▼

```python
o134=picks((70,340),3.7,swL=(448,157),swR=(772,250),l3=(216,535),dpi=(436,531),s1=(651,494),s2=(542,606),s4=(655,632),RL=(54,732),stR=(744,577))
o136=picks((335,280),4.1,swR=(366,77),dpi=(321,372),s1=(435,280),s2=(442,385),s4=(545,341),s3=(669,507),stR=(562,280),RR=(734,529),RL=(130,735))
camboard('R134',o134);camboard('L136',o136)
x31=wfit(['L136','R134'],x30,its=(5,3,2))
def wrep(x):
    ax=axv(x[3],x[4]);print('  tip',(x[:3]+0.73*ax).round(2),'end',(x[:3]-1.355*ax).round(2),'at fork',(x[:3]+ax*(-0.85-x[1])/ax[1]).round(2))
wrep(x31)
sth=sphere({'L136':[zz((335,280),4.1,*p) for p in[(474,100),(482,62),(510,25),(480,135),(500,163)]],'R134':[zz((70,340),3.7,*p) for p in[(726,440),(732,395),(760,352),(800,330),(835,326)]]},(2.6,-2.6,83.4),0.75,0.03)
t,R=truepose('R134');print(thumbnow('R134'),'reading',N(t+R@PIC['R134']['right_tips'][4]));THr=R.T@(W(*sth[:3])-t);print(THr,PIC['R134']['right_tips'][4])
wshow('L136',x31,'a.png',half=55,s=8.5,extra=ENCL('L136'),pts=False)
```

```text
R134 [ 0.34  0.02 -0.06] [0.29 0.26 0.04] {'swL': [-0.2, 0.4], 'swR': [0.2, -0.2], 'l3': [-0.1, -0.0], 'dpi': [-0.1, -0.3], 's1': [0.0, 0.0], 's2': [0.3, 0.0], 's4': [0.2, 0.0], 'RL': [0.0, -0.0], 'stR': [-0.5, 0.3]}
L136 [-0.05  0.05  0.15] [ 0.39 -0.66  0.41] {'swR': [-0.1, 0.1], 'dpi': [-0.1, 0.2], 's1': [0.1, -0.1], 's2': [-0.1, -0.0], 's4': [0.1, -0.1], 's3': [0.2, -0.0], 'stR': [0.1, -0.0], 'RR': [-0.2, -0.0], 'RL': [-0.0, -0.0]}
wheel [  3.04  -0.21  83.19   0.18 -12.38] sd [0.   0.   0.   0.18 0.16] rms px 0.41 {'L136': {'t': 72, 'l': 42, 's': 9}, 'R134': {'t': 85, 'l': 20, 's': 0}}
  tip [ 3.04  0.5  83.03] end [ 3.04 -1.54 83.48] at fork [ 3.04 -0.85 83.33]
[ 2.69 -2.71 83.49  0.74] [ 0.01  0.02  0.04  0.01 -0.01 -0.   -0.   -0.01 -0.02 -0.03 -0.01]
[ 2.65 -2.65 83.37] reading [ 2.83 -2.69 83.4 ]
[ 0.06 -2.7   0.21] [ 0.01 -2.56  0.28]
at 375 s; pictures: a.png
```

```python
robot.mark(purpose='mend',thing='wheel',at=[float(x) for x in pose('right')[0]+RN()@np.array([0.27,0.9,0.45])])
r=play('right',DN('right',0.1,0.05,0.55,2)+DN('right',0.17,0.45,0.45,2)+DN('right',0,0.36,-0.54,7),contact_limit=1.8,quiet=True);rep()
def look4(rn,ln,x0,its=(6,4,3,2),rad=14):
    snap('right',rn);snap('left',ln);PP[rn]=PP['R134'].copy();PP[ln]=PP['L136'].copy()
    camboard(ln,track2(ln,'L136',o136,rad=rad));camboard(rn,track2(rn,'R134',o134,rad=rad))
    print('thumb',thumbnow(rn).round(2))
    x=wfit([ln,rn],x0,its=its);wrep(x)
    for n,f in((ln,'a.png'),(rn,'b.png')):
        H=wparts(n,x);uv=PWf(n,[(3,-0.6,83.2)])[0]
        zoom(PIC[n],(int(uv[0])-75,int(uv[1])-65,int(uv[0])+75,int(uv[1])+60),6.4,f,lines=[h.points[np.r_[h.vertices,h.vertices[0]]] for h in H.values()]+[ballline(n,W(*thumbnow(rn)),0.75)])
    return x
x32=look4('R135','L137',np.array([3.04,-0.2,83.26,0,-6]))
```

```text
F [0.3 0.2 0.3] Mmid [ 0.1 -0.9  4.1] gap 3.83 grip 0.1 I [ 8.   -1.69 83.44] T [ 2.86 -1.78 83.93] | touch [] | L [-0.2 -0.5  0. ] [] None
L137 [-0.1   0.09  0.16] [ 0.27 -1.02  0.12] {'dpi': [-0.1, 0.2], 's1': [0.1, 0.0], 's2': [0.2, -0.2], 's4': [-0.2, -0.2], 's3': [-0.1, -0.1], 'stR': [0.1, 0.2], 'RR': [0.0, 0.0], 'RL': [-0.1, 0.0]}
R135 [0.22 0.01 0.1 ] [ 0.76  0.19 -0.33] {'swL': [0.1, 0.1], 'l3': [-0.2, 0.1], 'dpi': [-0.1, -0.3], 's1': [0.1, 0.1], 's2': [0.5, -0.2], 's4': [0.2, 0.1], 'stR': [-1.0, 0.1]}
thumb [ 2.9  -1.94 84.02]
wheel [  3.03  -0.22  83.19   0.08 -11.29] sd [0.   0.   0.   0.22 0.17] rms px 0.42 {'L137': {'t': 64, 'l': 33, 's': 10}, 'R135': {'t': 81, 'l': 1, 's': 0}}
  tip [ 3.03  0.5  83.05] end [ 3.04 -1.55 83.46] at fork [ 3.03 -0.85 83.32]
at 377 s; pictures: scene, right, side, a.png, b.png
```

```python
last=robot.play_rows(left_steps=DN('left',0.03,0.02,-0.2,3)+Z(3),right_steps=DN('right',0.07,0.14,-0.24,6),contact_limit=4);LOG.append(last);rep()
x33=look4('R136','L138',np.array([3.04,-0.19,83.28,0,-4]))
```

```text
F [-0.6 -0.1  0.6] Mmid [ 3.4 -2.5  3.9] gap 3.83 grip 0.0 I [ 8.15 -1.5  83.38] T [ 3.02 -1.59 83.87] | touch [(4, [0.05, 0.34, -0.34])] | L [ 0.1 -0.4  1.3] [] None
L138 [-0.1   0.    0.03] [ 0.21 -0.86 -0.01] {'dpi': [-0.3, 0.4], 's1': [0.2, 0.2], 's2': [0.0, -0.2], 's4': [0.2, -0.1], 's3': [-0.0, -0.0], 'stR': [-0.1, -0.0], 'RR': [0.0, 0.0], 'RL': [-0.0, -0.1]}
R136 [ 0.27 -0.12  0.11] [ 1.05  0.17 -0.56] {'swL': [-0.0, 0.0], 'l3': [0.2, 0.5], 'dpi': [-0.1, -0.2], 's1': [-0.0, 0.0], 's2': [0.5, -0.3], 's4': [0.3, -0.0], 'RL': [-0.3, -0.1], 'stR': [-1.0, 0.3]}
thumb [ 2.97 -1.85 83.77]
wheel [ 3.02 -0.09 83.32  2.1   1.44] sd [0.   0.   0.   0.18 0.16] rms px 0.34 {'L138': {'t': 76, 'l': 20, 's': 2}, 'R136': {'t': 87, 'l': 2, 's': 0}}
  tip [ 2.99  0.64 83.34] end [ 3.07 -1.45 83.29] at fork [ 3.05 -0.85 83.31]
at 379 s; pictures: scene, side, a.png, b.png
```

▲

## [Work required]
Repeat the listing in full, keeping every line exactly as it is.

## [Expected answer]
```python
o134=picks((70,340),3.7,swL=(448,157),swR=(772,250),l3=(216,535),dpi=(436,531),s1=(651,494),s2=(542,606),s4=(655,632),RL=(54,732),stR=(744,577))
o136=picks((335,280),4.1,swR=(366,77),dpi=(321,372),s1=(435,280),s2=(442,385),s4=(545,341),s3=(669,507),stR=(562,280),RR=(734,529),RL=(130,735))
camboard('R134',o134);camboard('L136',o136)
x31=wfit(['L136','R134'],x30,its=(5,3,2))
def wrep(x):
    ax=axv(x[3],x[4]);print('  tip',(x[:3]+0.73*ax).round(2),'end',(x[:3]-1.355*ax).round(2),'at fork',(x[:3]+ax*(-0.85-x[1])/ax[1]).round(2))
wrep(x31)
sth=sphere({'L136':[zz((335,280),4.1,*p) for p in[(474,100),(482,62),(510,25),(480,135),(500,163)]],'R134':[zz((70,340),3.7,*p) for p in[(726,440),(732,395),(760,352),(800,330),(835,326)]]},(2.6,-2.6,83.4),0.75,0.03)
t,R=truepose('R134');print(thumbnow('R134'),'reading',N(t+R@PIC['R134']['right_tips'][4]));THr=R.T@(W(*sth[:3])-t);print(THr,PIC['R134']['right_tips'][4])
wshow('L136',x31,'a.png',half=55,s=8.5,extra=ENCL('L136'),pts=False)
```

```text
R134 [ 0.34  0.02 -0.06] [0.29 0.26 0.04] {'swL': [-0.2, 0.4], 'swR': [0.2, -0.2], 'l3': [-0.1, -0.0], 'dpi': [-0.1, -0.3], 's1': [0.0, 0.0], 's2': [0.3, 0.0], 's4': [0.2, 0.0], 'RL': [0.0, -0.0], 'stR': [-0.5, 0.3]}
L136 [-0.05  0.05  0.15] [ 0.39 -0.66  0.41] {'swR': [-0.1, 0.1], 'dpi': [-0.1, 0.2], 's1': [0.1, -0.1], 's2': [-0.1, -0.0], 's4': [0.1, -0.1], 's3': [0.2, -0.0], 'stR': [0.1, -0.0], 'RR': [-0.2, -0.0], 'RL': [-0.0, -0.0]}
wheel [  3.04  -0.21  83.19   0.18 -12.38] sd [0.   0.   0.   0.18 0.16] rms px 0.41 {'L136': {'t': 72, 'l': 42, 's': 9}, 'R134': {'t': 85, 'l': 20, 's': 0}}
  tip [ 3.04  0.5  83.03] end [ 3.04 -1.54 83.48] at fork [ 3.04 -0.85 83.33]
[ 2.69 -2.71 83.49  0.74] [ 0.01  0.02  0.04  0.01 -0.01 -0.   -0.   -0.01 -0.02 -0.03 -0.01]
[ 2.65 -2.65 83.37] reading [ 2.83 -2.69 83.4 ]
[ 0.06 -2.7   0.21] [ 0.01 -2.56  0.28]
at 375 s; pictures: a.png
```

```python
robot.mark(purpose='mend',thing='wheel',at=[float(x) for x in pose('right')[0]+RN()@np.array([0.27,0.9,0.45])])
r=play('right',DN('right',0.1,0.05,0.55,2)+DN('right',0.17,0.45,0.45,2)+DN('right',0,0.36,-0.54,7),contact_limit=1.8,quiet=True);rep()
def look4(rn,ln,x0,its=(6,4,3,2),rad=14):
    snap('right',rn);snap('left',ln);PP[rn]=PP['R134'].copy();PP[ln]=PP['L136'].copy()
    camboard(ln,track2(ln,'L136',o136,rad=rad));camboard(rn,track2(rn,'R134',o134,rad=rad))
    print('thumb',thumbnow(rn).round(2))
    x=wfit([ln,rn],x0,its=its);wrep(x)
    for n,f in((ln,'a.png'),(rn,'b.png')):
        H=wparts(n,x);uv=PWf(n,[(3,-0.6,83.2)])[0]
        zoom(PIC[n],(int(uv[0])-75,int(uv[1])-65,int(uv[0])+75,int(uv[1])+60),6.4,f,lines=[h.points[np.r_[h.vertices,h.vertices[0]]] for h in H.values()]+[ballline(n,W(*thumbnow(rn)),0.75)])
    return x
x32=look4('R135','L137',np.array([3.04,-0.2,83.26,0,-6]))
```

```text
F [0.3 0.2 0.3] Mmid [ 0.1 -0.9  4.1] gap 3.83 grip 0.1 I [ 8.   -1.69 83.44] T [ 2.86 -1.78 83.93] | touch [] | L [-0.2 -0.5  0. ] [] None
L137 [-0.1   0.09  0.16] [ 0.27 -1.02  0.12] {'dpi': [-0.1, 0.2], 's1': [0.1, 0.0], 's2': [0.2, -0.2], 's4': [-0.2, -0.2], 's3': [-0.1, -0.1], 'stR': [0.1, 0.2], 'RR': [0.0, 0.0], 'RL': [-0.1, 0.0]}
R135 [0.22 0.01 0.1 ] [ 0.76  0.19 -0.33] {'swL': [0.1, 0.1], 'l3': [-0.2, 0.1], 'dpi': [-0.1, -0.3], 's1': [0.1, 0.1], 's2': [0.5, -0.2], 's4': [0.2, 0.1], 'stR': [-1.0, 0.1]}
thumb [ 2.9  -1.94 84.02]
wheel [  3.03  -0.22  83.19   0.08 -11.29] sd [0.   0.   0.   0.22 0.17] rms px 0.42 {'L137': {'t': 64, 'l': 33, 's': 10}, 'R135': {'t': 81, 'l': 1, 's': 0}}
  tip [ 3.03  0.5  83.05] end [ 3.04 -1.55 83.46] at fork [ 3.03 -0.85 83.32]
at 377 s; pictures: scene, right, side, a.png, b.png
```

```python
last=robot.play_rows(left_steps=DN('left',0.03,0.02,-0.2,3)+Z(3),right_steps=DN('right',0.07,0.14,-0.24,6),contact_limit=4);LOG.append(last);rep()
x33=look4('R136','L138',np.array([3.04,-0.19,83.28,0,-4]))
```

```text
F [-0.6 -0.1  0.6] Mmid [ 3.4 -2.5  3.9] gap 3.83 grip 0.0 I [ 8.15 -1.5  83.38] T [ 3.02 -1.59 83.87] | touch [(4, [0.05, 0.34, -0.34])] | L [ 0.1 -0.4  1.3] [] None
L138 [-0.1   0.    0.03] [ 0.21 -0.86 -0.01] {'dpi': [-0.3, 0.4], 's1': [0.2, 0.2], 's2': [0.0, -0.2], 's4': [0.2, -0.1], 's3': [-0.0, -0.0], 'stR': [-0.1, -0.0], 'RR': [0.0, 0.0], 'RL': [-0.0, -0.1]}
R136 [ 0.27 -0.12  0.11] [ 1.05  0.17 -0.56] {'swL': [-0.0, 0.0], 'l3': [0.2, 0.5], 'dpi': [-0.1, -0.2], 's1': [-0.0, 0.0], 's2': [0.5, -0.3], 's4': [0.3, -0.0], 'RL': [-0.3, -0.1], 'stR': [-1.0, 0.3]}
thumb [ 2.97 -1.85 83.77]
wheel [ 3.02 -0.09 83.32  2.1   1.44] sd [0.   0.   0.   0.18 0.16] rms px 0.34 {'L138': {'t': 76, 'l': 20, 's': 2}, 'R136': {'t': 87, 'l': 2, 's': 0}}
  tip [ 2.99  0.64 83.34] end [ 3.07 -1.45 83.29] at fork [ 3.05 -0.85 83.31]
at 379 s; pictures: scene, side, a.png, b.png
```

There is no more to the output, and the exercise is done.